Perhaps I could have carried on writing through those years, but the belief that I could had left me.
I did start writing again in about 2004, but it was only after losing my lovely mum in 2006 that I started to take it seriously. She never saw me published, but I know she'd be so proud of me.
Back to dear Mr G. He has to carry a little of the can for my stopping writing and getting bogged down in real life, but I can't blame him completely. Looking back, I don't know what I'd have had to write about at the age of 18, and I know his advice was sensible - it just sent me off in an unimaginative direction. I have a lot of experience of life under my belt now; I've met so many different types of people, had so many experiences, loved with all my soul, lost loved ones and had my heart broken. I have so much more to write about than I did then.
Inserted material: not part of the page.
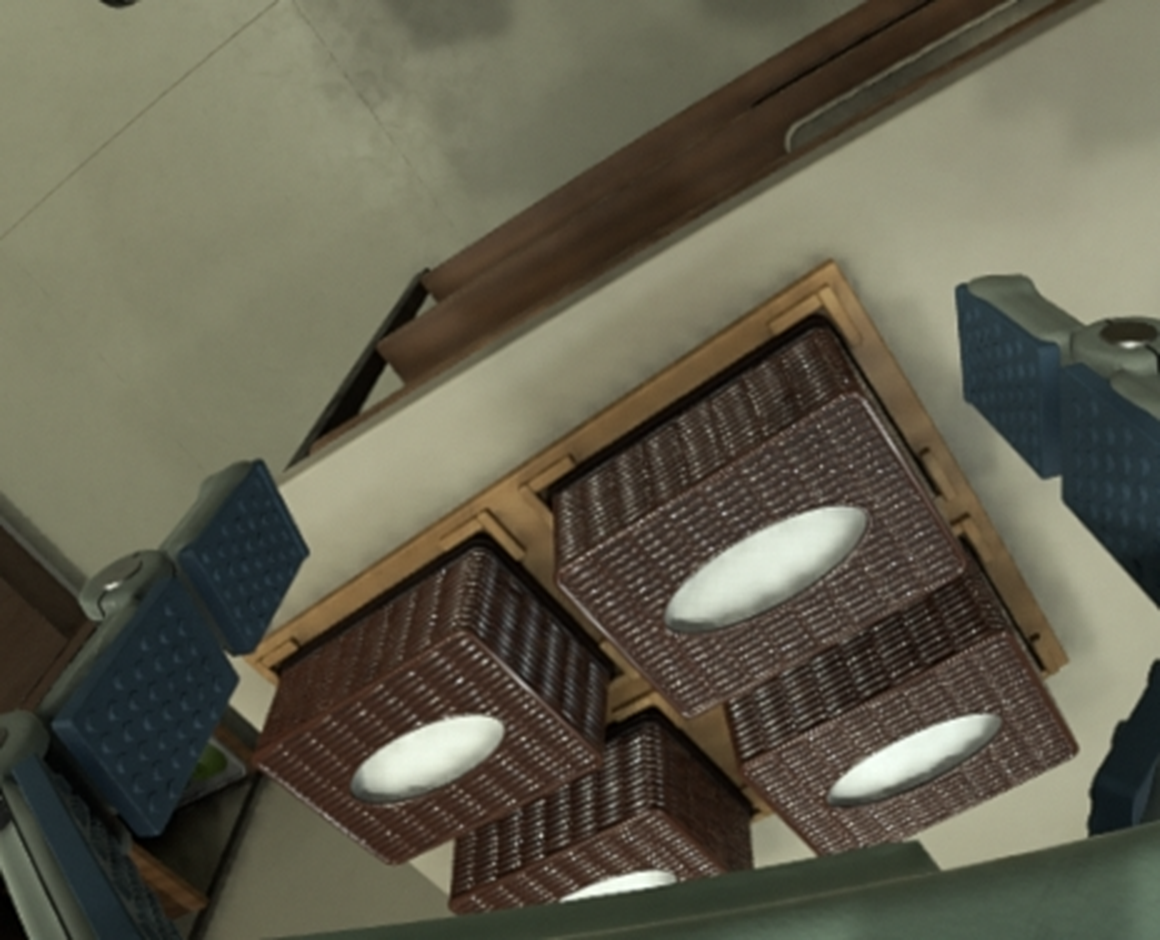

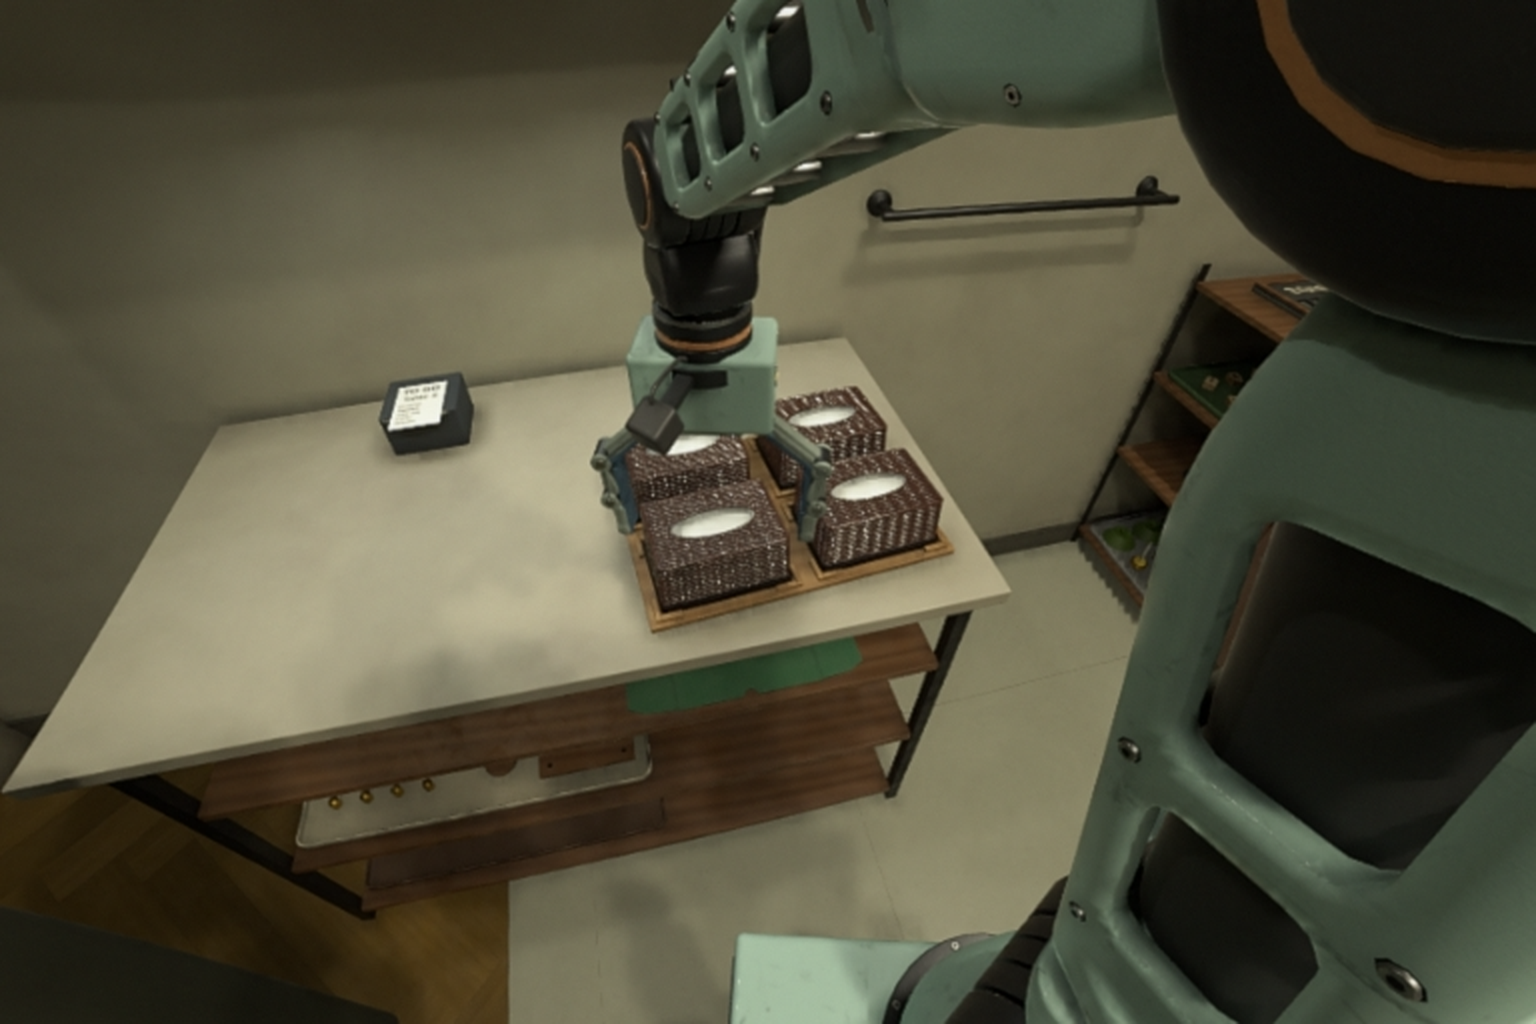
My happiest memories of school are all associated with Mr G and his wonderful drama lessons and productions. I can see his face so clearly. I definitely had a little crush on him (as did everyone else, probably!) and still find myself dreaming about him occasionally.
So, although you didn't know Mr G (apart from you, Unmann-Wittering, if you're reading), I'd like to use this post to thank him for being a wonderful teacher and an inspiration to me in many ways. When I teach drama as part of my job he is never far from my mind. I took far more from him than he 'took' from me. In fact, the more I think about it, he didn't really take anything from me. I didn't have to take his advice, after all!
If you're still reading, thank you so much for indulging me!
Have you had a similar experience with a teacher that resulted in you changing your path? Or did you have a teacher who was an inspiration to you? I'd love to know!